Юрий Коваль - Самая легкая лодка в мире (сборник)
Перед нами действительно было три макарки. Одна шла по центру, узкая и заросшая, справа и слева две другие, попросторнее. Из какой-то мы выплыли рано утром, а тех, других, сбоку не заметили. Теперь же они видны были ясно – три коридорчика в высокой траве.
Такой каверзной глупости мы никак не могли ожидать. В утреннем сумраке, напуганные бревнами, мы быстро пролетели это место. Опасаясь чарусенышей, вглядывались в воду и не слишком изучали берега – вот и проморгали две макарки.
– Пожалуй, наша центральная, – сказал я.
– Слишком заросшая. Мы бы примяли траву. Наша правая.
– Направо пойдешь – богату быть, – вспомнил я.
– Богату? – изумился капитан. – А налево?
– Налево – женату быть. А уж прямо – сам понимаешь чего.
– Чего? – недоверчиво спросил капитан.
– Убиту быть.
– Так что, направо, что ли?
– Пожалуй, прямо. Все богатыри ходили прямо.
– Не тянет, – сказал капитан. – Не тянет эта макарка.
– Ладно, двоих не убьют. А одним пожертвовать можно.
Я подогнал лодку ко входу в центральную макарку, капитан развел веслом траву, и мы вошли в ее воды.
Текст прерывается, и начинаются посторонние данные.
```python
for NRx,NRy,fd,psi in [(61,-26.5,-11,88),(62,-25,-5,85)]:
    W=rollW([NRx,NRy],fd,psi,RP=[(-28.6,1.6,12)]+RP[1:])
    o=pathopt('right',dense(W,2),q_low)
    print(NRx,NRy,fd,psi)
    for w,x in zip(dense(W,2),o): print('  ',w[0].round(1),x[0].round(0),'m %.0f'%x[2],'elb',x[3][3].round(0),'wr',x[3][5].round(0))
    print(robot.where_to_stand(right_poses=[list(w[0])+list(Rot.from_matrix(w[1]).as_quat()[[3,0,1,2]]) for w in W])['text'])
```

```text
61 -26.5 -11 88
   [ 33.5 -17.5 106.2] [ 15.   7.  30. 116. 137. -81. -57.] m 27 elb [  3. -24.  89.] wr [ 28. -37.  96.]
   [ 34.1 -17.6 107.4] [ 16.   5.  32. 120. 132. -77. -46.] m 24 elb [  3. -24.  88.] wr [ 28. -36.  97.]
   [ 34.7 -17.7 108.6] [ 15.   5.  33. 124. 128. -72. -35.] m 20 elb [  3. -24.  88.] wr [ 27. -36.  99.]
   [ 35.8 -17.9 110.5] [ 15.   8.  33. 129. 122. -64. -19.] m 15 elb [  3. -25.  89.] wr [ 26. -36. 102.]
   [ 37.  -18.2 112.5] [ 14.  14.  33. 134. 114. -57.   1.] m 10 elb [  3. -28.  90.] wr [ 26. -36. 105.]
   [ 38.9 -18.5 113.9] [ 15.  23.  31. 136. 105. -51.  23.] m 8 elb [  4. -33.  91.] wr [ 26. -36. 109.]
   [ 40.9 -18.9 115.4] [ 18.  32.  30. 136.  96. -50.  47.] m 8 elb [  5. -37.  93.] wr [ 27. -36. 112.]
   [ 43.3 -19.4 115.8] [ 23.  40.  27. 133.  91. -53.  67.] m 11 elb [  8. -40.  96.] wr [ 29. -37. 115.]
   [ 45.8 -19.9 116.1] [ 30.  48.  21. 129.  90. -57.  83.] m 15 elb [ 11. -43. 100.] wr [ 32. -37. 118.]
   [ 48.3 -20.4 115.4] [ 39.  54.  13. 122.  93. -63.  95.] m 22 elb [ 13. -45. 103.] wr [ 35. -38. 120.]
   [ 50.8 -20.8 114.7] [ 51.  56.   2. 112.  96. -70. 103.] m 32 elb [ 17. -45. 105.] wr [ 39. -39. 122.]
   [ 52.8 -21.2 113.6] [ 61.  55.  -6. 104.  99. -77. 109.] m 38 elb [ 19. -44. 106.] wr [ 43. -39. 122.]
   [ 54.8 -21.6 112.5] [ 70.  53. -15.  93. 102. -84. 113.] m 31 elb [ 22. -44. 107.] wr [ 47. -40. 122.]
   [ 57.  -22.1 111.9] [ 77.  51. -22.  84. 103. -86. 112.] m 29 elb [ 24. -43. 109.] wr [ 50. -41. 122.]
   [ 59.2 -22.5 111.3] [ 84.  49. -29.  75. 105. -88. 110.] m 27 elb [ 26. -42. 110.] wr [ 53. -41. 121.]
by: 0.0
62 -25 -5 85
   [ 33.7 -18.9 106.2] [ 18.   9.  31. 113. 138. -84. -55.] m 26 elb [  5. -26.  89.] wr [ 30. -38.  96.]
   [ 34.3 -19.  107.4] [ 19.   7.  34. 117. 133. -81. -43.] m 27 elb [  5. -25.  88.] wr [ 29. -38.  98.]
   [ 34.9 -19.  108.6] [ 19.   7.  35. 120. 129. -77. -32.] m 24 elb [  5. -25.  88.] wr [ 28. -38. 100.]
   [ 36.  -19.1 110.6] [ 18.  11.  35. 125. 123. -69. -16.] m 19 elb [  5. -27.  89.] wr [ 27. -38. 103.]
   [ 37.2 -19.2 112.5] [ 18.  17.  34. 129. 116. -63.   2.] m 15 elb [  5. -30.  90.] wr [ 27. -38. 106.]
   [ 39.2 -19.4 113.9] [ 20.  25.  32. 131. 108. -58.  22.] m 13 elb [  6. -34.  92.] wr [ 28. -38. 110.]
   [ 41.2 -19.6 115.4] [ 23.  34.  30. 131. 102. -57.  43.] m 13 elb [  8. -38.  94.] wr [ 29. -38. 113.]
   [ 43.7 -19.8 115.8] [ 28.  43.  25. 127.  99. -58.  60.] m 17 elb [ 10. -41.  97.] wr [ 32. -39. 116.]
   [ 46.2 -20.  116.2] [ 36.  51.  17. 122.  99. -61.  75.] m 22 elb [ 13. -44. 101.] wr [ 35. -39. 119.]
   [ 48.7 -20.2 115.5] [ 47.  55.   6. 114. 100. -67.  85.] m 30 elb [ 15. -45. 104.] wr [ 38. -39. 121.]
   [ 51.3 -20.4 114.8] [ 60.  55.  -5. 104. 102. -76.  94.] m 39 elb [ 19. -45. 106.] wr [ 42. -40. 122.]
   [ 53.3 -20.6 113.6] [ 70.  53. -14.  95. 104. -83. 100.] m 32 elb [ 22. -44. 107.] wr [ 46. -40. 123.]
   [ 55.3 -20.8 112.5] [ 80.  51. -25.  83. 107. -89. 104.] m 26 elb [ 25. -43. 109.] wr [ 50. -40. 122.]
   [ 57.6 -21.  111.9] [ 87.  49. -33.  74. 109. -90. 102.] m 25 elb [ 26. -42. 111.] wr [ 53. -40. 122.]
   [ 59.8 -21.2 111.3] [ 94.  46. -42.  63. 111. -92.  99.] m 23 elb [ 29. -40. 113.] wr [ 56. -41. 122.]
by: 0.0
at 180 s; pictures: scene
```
Я сразу понял, что это не наша макарка. Какие-то другие травы составляли ее стены, другой формы, другого цвета. Все вроде бы то же самое – таволга и рогоз, кошачья петрушка, гориголова, и все-таки не то. И вдруг я понял, что не вижу молочая. Утром, когда мы плыли к озеру, я то и дело отмечал кустики молочая и вспоминал, что молочай называют бесовым молоком.
– Не наша это макарка, – сказал я, – молочая нету.
– Уж больно тонкое наблюдение, – заметил капитан.
Но молочая на берегах не было. Казалось, кто-то выдрал все кусты молочая, выпил молочаево молоко.
Я всегда любил это растение – молочай, его скромные нецветочные цветы, собранные в кузовок, крепкие стебли, текущие на переломе молоком, которое лизнуть было нельзя – бесово, – а лизнуть хотелось.
Молочай был братом одуванчика, из стеблей которого тоже брызгало дикое молоко, и это меня поражало – не только растут, не только цветут, а еще и молоко дают.
И какими-то совсем странными их родственниками были млечные грибы – чернухи, скрипухи. Только вылезли из земли, а уж полны молоком – горьким, земным, подлесным. Для кого созрело это молоко, кому его пить?
Я-то разок лизнул дикого молочка, а ничего вроде и не почувствовал.
С полчаса уже плыли мы по макарке, которая постепенно становилась шире. Напившись молочаева молока, бесы равнодушно взирали на наше плаванье, никаких штучек не придумывали – ни бревен оживших, ни чарусенышей.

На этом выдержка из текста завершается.